Wednesday, July 22, 2020

Stereo Mixes of the Gods (An Occasional Series): Special "I Left My Heart in San Francisco" Edition

From January of 1967, and the b-side of their fabulous hit "Hello Hello," please enjoy criminally overlooked/underrated first generation underground San Francisco band the Sopwith Camel and their utterly brilliant folk-rock b-side "Treadin'."

I bring this up for a number of reasons, but the main one is that said song has never appeared in stereo anywhere to my knowledge, including every previous CD reissue of the Camel's original album., of which there have been several, both domestic and imported. I don't know the provenance of that, but as Cristina Applegate famously said on Married With Children, you could have knocked me over with the weather when I discovered it on YouTube quite by accident over last weekend. I have literally been waiting 53 years to hear it, and I'd say I can finally die happy except that I have no intention of shuffling off this mortal coil any time soon, or at least till I hear some other heretofore unknown to me stereo versions of records I fetishize (a subject for another posting).

A brief historical note: As you can hear, "Treadin'" is quite a little masterpiece of its era -- those classically influenced guitars on the instrumental break just blow me away -- but the Camel, as I said up top, is one of the most criminally overlooked bands ever, important both historically and musically. Short version: They were the first underground San Francisco band (they were huge on the ballroom circuit, right up there with the Airplane, the Dead, et al) to score a Top 40 hit (the aforementioned "Hello Hello").

I should add that the aforementioned "Hello Hello"...

...was also the first Top 40 rock hit featuring a bass solo, let alone a great one.

I should also add that their follow up single -- which actually was a minor radio hit -- is another folk-rock masterpiece. Seriously, if this doesn't make you swoon check your meds.

Okay, I'm obviously a little obsessive on this subject, so I will simply close with this live version of "Hello Hello,' from 2011, featuring the Camel's great lead singer Peter Kraemer (or as I like to refer to him, the sardonic sounding American version of Colin Blunstone).

Damn, I would kill to be as cool as that guy at his age.

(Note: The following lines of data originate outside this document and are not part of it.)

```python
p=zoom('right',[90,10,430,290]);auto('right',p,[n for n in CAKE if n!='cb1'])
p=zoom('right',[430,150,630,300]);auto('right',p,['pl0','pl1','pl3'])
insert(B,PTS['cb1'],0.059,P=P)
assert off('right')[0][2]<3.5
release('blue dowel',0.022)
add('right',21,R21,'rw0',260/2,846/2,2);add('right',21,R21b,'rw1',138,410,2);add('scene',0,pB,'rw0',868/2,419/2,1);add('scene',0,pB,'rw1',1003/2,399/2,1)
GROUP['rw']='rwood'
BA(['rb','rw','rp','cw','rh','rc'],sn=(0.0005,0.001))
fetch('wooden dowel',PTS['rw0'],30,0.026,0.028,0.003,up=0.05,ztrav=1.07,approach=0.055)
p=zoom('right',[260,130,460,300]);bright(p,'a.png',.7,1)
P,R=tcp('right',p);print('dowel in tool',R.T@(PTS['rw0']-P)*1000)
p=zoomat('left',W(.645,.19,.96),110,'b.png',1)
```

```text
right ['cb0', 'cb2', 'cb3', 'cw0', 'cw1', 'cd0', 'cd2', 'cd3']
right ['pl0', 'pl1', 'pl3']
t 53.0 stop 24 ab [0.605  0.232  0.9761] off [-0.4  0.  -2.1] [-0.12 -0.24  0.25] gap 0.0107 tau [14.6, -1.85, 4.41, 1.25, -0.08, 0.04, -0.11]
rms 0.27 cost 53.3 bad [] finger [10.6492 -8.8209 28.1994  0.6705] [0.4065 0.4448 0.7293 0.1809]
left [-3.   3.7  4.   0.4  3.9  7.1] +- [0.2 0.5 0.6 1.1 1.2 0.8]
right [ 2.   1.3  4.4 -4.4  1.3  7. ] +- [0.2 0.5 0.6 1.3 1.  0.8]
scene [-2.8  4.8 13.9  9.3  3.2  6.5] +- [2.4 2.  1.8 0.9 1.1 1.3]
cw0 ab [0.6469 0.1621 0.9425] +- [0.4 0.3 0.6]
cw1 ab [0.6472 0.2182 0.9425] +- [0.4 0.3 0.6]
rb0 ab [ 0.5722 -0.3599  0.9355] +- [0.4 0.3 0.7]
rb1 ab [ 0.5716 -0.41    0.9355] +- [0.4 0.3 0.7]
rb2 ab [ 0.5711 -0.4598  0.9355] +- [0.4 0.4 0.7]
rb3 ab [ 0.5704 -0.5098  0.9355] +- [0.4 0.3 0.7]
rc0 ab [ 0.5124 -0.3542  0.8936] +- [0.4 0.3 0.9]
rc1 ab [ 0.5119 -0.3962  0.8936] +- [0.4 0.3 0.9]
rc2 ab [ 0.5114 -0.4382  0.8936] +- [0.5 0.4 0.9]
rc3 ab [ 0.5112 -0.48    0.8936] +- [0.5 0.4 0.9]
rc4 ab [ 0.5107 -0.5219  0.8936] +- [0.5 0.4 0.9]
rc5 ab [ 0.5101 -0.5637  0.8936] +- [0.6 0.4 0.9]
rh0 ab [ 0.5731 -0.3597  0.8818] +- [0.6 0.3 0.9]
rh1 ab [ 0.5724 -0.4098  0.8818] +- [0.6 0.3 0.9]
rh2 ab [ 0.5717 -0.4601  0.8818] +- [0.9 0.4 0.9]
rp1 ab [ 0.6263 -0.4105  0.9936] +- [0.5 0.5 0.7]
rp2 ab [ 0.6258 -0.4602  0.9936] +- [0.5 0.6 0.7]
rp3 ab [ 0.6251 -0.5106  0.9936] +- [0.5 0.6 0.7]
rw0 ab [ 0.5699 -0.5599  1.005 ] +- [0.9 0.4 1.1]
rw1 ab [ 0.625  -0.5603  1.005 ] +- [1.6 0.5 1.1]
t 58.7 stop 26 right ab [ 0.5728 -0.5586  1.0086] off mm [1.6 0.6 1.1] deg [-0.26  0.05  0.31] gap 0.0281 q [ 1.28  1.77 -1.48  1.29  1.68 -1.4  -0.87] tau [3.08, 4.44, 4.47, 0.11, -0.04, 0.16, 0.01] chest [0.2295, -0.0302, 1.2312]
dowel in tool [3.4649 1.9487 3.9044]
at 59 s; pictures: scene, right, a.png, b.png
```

More hump related stuff tomorrow. Hey, like I said -- I'm getting obsessive on this subject.


MJConroy said...

I bought the Sopwith Camel lp way back when in the cutout bin as I always loved Hello, Hello and Postcard from Jamaica (heard them both on the radio in Cleveland - even remember hearing them do a live interview on WHK). "Frantic Desolation" is my favorite track from the lp.
I played a couple tracks from Miraculous Hump Returns from the Moon on my college radio show - don't recall which ones.

Anonymous said...

I think we should all be grateful for Erik Jacobsen.

ChrisE said...

Obsessed? Fetishistic? History? Minutiae? Chasing stereo mixes?? A record collector??? No wonder I've loved you all these years.


steve simels said...

Funny you should mention Erik Jacobsen.

A good friend of mine lives in the same building as Joe Butler of the Lovin Spoonful, and when I was researching the Camel piece I wondered what had become of EJ. She asked Joe, and I was happy to hear that although he has some health issues, he is still alive and well and living in California.

Mark said...

MJConroy mentions The Miraculous Hump Returns From The Moon, a wonderful album that I owned on LP and currently on CD. In 1973, I saw Sopwith Camel at the old Bitter End, on tour to promote Miraculous Hump. I remember getting there early with two friends to meet the band members, and while we were waiting, Peter Kraemer roller-skates (?) in. He was anything but a star. There's a well-written NYT review of the show at, though you may need a login and pw to see this archival piece.

Mr.Murder said...

Camel Sutra?
Looks like u found who helped most inspired Modest....

Reg said...

Susan Cowsill did a spirited cover of "Hello, Hello" on her family's one live album. She was about ten at the time. She's sixty now!